Она прячется от меня; тихая, как мышка, она ходит по дому в основном тогда, когда я нахожусь на кухне или же, лёжа в кровати, пытаюсь наконец заснуть. В последнее время я очень плохо сплю...
Чаще всего я вижу её вечерами, в полутьме большого зала, на софе в дальнем от камина углу. По давней привычке она забирается на софу с ногами; руки сложены на коленях. Вечный коротковатый халат... Волосы, собранные в хвост, не производят впечатления здоровых. Что-то с ними не так; наверное, тусклый оттенок, которого не было раньше. Она молча смотрит на меня, и будет так смотреть и смотреть, пока я не отведу взгляд и не выйду. Я же не решаюсь подойти к ней: кажется, я очень сильно обидел её.
Не могу вспомнить, чем...
Утром, уходя в офис, я не встречаю её - никогда. Квартира большая, и она чувствует себя в ней достаточно свободно, чтобы забраться подальше от моих вечных суматошных утренних метаний.
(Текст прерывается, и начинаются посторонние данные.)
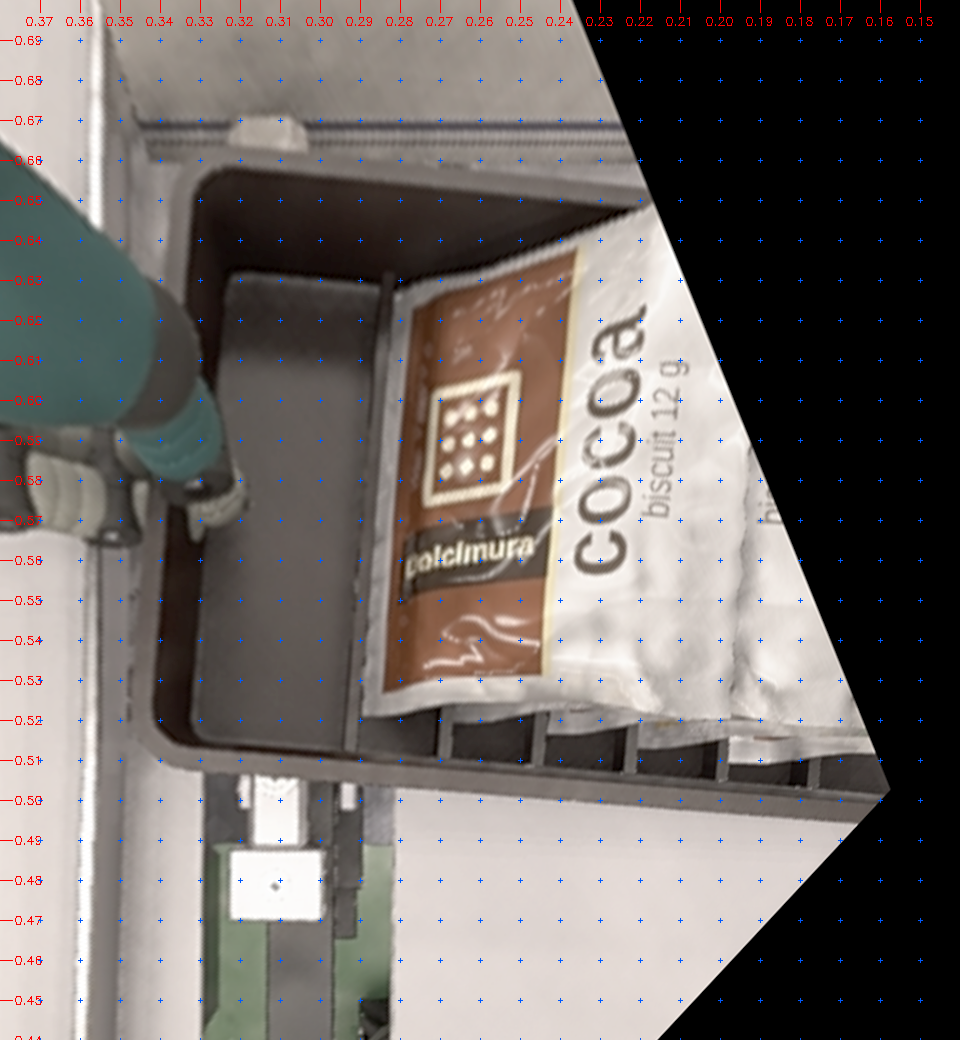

Искать её мне некогда, и хотя меня, может быть, и интересует вопрос, где она спит, я не трачу время на поиски. Тем более, я не знаю, спит ли она вообще.
Она не выходит на улицу - совсем, предпочитая быть только со мной. Собственно, это устраняет массу проблем. Моих проблем.
Просто не води домой друзей.
Женщин.
Не открывай портьеры.
Не кури в комнатах. Она обидится на тебя, и у неё задрожат губы, и она забьётся в угол, и будет тихо плакать, выдавливая из себя:
- Ты меня не любишь...
Собственно, вспомнил. Всё началось как раз из-за сигареты. Я прожёг её любимую софу. Ту самую.
Их стало очень много в последнее время. Таких. Они живут с нами, тихо ходят по коридорам, шуршат одеждой и роняют слёзы на обивку наших кресел, кутаясь в коричневатую мерцающую мглу. Почти не мешают и практически ничего не хотят.
Они просто появились - внезапно, из ниоткуда, - несколько лет назад. Сейчас они возникают в двух третях... инцидентов. И остаются с нами.
Она не уйдёт от меня - никогда. Ей не надо никуда уходить; тем более, юридически, она - моя жена.
Я убил её здесь, в этом доме, на этой самой софе, чуть более двух недель назад.